Tuesday, May 12, 2009

The sound of a dying industry

Lisa and I stopped by Barnes & Noble last night to browse a bit. They had lots of big stacks of books we didn't want or need - stocked, I suppose, in the hope that someone would buy them. We finally found a small connect-the-dots book for the 6-year-old's birthday and trekked all the way back across the store to the checkout counter. Half-a-dozen registers there but only one cashier, and she was attempting to sell some discount plan to the customer ahead of us. Selling these things is a long process when you're next in line waiting for the one open register, and it takes even longer when the customer realizes she will have to fork over 25 bucks for the privilege of saving money. She balked at the price, which she hadn't heard during the hurried sales spiel.

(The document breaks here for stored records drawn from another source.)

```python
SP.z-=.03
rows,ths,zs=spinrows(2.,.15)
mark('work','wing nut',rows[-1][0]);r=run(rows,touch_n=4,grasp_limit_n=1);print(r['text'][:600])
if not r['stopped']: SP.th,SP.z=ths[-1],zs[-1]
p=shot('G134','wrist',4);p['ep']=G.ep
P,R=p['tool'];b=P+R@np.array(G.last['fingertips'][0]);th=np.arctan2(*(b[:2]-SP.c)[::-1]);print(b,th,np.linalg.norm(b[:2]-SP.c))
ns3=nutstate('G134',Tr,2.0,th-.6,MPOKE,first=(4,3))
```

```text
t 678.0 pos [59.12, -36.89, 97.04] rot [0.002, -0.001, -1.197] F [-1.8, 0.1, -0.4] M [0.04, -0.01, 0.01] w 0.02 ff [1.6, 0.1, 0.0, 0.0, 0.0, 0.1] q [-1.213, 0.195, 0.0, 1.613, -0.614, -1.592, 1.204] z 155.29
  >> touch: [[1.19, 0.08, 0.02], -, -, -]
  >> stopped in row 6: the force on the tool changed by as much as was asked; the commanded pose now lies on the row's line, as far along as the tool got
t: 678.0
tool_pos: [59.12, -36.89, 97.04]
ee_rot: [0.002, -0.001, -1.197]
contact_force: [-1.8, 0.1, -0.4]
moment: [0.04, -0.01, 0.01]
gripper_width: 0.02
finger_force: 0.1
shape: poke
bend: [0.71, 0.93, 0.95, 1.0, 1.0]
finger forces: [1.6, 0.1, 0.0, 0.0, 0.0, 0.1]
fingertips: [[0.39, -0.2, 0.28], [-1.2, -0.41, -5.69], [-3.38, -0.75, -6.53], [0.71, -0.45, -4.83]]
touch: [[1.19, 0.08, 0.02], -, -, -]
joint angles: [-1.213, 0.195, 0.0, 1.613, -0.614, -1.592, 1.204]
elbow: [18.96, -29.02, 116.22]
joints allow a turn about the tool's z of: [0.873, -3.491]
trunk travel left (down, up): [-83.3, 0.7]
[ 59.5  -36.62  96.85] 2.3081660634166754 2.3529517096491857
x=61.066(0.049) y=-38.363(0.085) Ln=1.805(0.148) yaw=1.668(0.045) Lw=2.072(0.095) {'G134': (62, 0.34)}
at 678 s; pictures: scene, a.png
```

Paperwork then had to be undone, a phone call (?!) had to be made, and it dragged on and on while we waited and the line grew behind us like cobwebs in an empty house. Which the bookstore was, pretty much - there were so few customers we parked two spaces from the door. Just our little band of unhappy customers and the annoying jazz they piped in to hide the silence.

During the long wait while we listened to crappy jazz, I formulated White's Axiom: the longer the wait in a bookstore line, the better amazon.com looks.

1 comment:

  1. It's always irritating to me than having to say, every single time I'm trying to buy something, "do you have our Saver's Club (or whatever) card?" I say "no" and then they launch into their spiel and I say "not interested".

    Anything I have to pay for upfront like that smells really bad. I recall the halycon days of hassle-free book shopping, when there weren't all these little scams and near-scams.